Behaviour Research and Therapy

Two different self-help training programs (multimodal cognitive-behavioral training (CBT) and applied relaxation (AR)) presented via the Internet were compared with an educational intervention (EDU) in an RCT. Sixty-five children and adolescents (mean age: 12.7 years) with recurrent headache (at least 2 attacks per month) were each assigned to one of the three treatment conditions. The main outcome variables related to changes in headache frequency, intensity and duration as well as the responder rate (50\% reduction of headache frequency) and NNTs.
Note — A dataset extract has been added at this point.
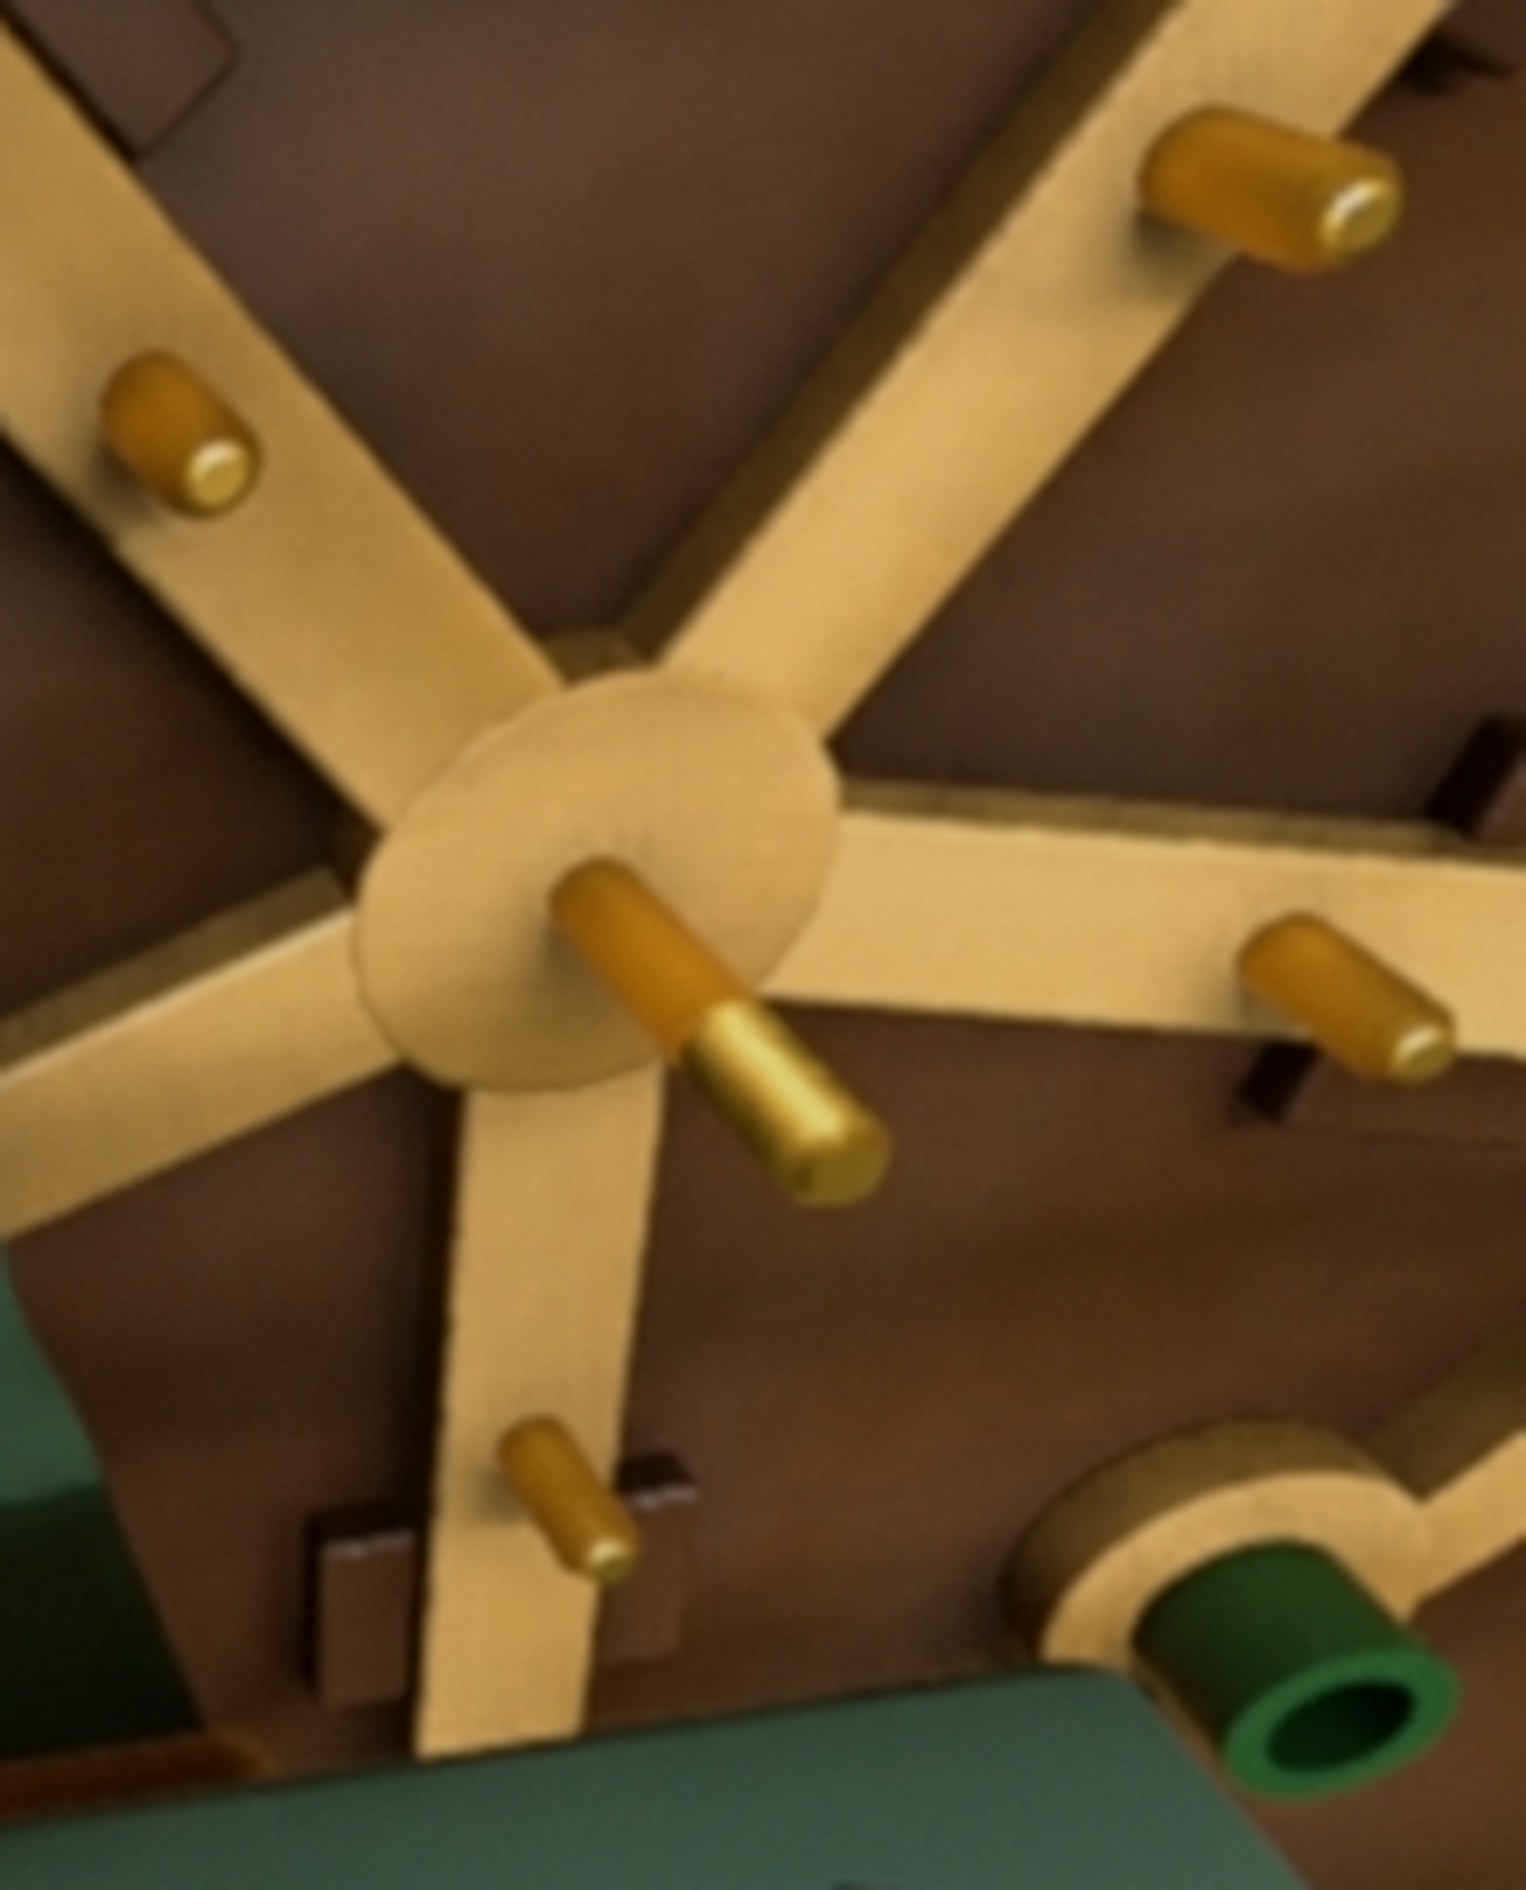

Secondary outcome variables were pain catastrophizing and general well-being (depression, psychopathological symptoms and health-related quality of life). All groups showed significant reduction in headache frequency, duration and pain catastrophizing, but not in headache intensity, depression, psychopathological symptoms or health-related quality of life at post-assessment. NNTs were 2.0 for the comparison CBT and EDU; 5.2 for the comparison of AR and EDU at post-treatment. The highest responder rates at post were from CBT (63\%), significantly different compared to AR (32\%) and EDU (19\%), whereas at follow-up no significant differences were found (CBT: 63\%, AR: 56\%, EDU: 55\%) reflecting in the NNTs. (PsycINFO Database Record (c) 2016 APA, all rights reserved)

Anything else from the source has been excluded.